# Skier's gravitational energy

1. Nov 10, 2007

### rcmango

1. The problem statement, all variables and given/known data

A 70.0 kg skier rides a 2700 m long lift to the top of a mountain. The lift makes an angle of 14.3° with the horizontal. What is the change in the skier's gravitational potential energy?

2. Relevant equations

3. The attempt at a solution

mg cos(?) * (h0 - hf)

again, not sure why this formula doesnot work.

2. Nov 10, 2007

### catkin

The GPE near the Earth's surface is mgh where h is the height above some reference height.

Thus a change in GPE is mgΔh where Δh is the change in height.

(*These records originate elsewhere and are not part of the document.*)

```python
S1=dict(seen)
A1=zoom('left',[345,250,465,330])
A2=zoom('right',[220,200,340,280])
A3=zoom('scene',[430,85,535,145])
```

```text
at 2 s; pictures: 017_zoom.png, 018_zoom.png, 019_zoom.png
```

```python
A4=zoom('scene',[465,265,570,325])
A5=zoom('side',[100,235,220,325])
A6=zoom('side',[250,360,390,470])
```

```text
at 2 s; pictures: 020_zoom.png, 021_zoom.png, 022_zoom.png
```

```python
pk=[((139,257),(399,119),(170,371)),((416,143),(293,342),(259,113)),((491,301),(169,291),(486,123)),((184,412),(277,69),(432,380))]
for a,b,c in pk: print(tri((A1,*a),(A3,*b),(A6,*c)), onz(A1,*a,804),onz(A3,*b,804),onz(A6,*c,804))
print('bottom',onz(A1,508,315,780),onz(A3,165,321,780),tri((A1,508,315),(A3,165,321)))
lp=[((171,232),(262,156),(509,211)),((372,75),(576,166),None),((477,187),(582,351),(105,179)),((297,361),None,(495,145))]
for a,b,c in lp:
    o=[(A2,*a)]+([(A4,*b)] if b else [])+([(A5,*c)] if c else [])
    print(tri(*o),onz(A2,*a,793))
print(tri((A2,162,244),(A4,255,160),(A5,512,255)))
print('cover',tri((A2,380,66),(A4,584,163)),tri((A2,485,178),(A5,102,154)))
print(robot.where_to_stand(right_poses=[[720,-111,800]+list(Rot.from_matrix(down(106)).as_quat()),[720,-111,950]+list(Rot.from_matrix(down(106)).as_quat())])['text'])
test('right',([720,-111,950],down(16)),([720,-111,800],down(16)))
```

In your equation (h0 - hf) looks like a change in height -- which is what you want, so why should it be multipled by cos(?)?

3. Nov 10, 2007

### rl.bhat

Using trig. you can find that (hf - ho ) = 2700*sin14.3. Using this value you can find gravitational potential energy.

4. Nov 10, 2007

### rcmango

okay so gpe = m * g * (chng in height)

so this is what i get 70 * 9.8 * (667.)

and get something like: 4.6E-5

okay, thats correct. thanks alot.

5. Nov 10, 2007

### rl.bhat

A 70.0 kg skier rides a 2700 m long lift to the top of a mountain. Can you explain this sentence? Which is his starting point? "2700m long lift" Is it the distasance between the starting point and the end point?